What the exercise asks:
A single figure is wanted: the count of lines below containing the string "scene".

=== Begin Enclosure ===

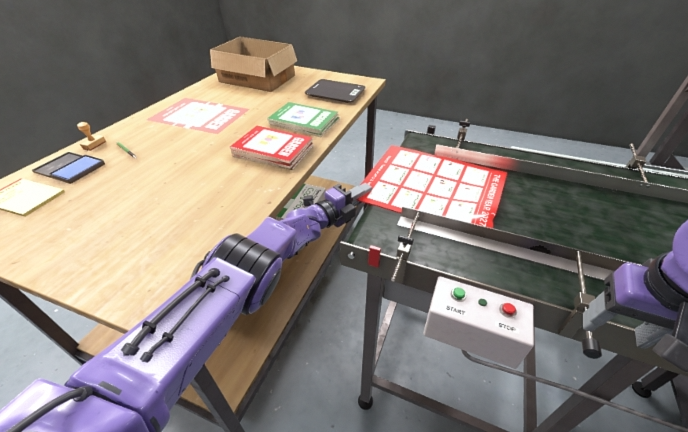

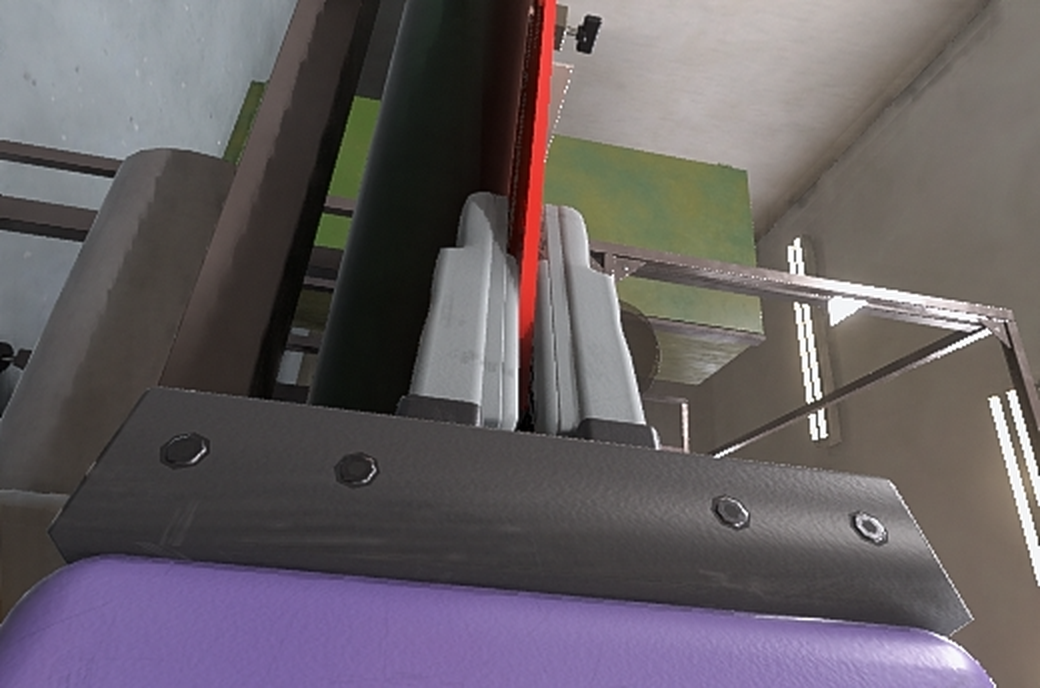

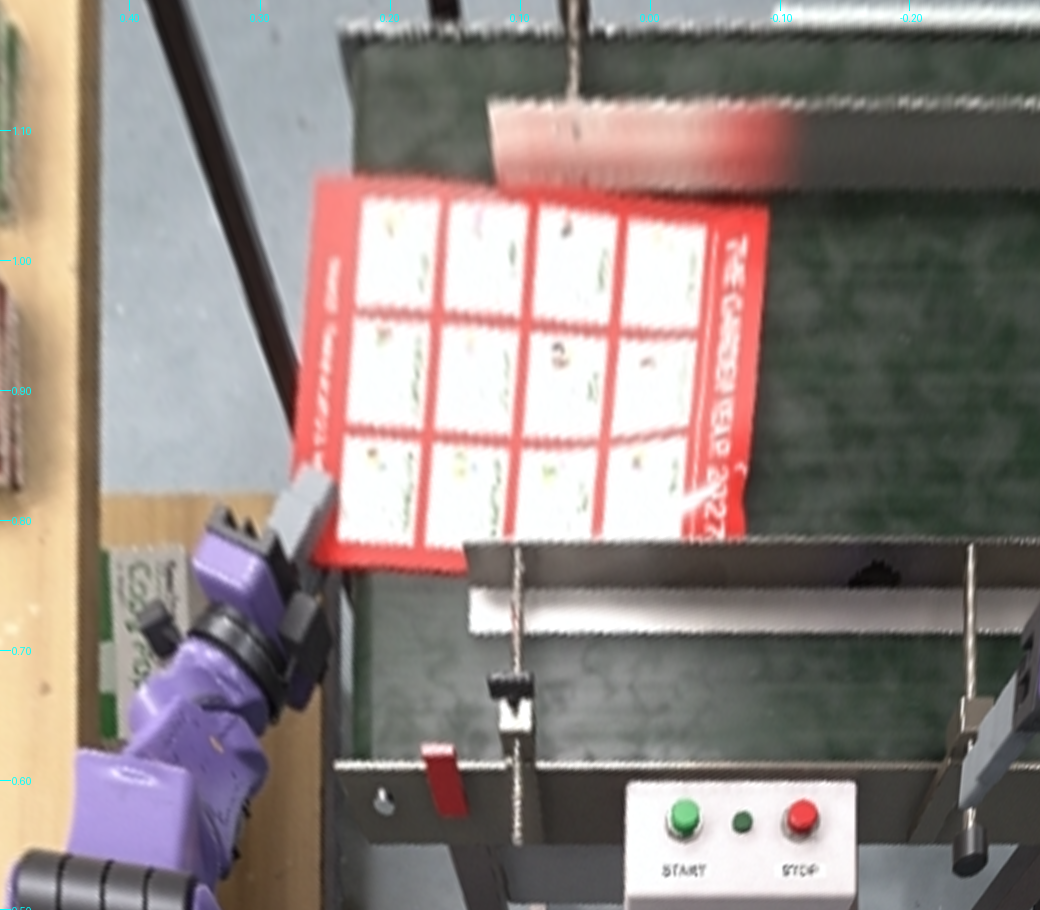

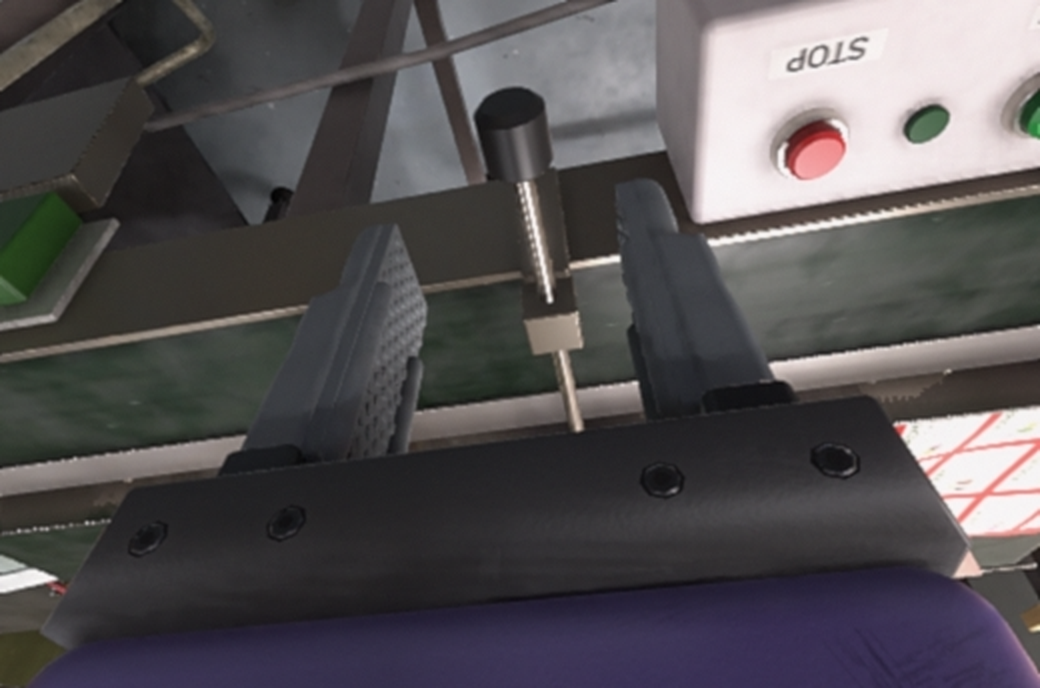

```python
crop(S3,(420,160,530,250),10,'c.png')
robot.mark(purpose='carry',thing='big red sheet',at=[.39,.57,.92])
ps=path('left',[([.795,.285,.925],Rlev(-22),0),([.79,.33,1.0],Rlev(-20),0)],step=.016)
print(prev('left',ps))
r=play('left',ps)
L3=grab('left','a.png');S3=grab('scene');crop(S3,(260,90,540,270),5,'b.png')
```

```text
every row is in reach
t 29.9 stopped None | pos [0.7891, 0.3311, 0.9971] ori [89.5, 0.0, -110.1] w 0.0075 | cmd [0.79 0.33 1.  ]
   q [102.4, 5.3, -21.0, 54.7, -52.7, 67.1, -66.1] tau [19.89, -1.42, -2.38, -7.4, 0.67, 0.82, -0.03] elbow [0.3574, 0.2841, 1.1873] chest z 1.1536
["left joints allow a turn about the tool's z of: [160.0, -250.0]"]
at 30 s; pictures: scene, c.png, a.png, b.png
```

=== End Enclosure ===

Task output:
2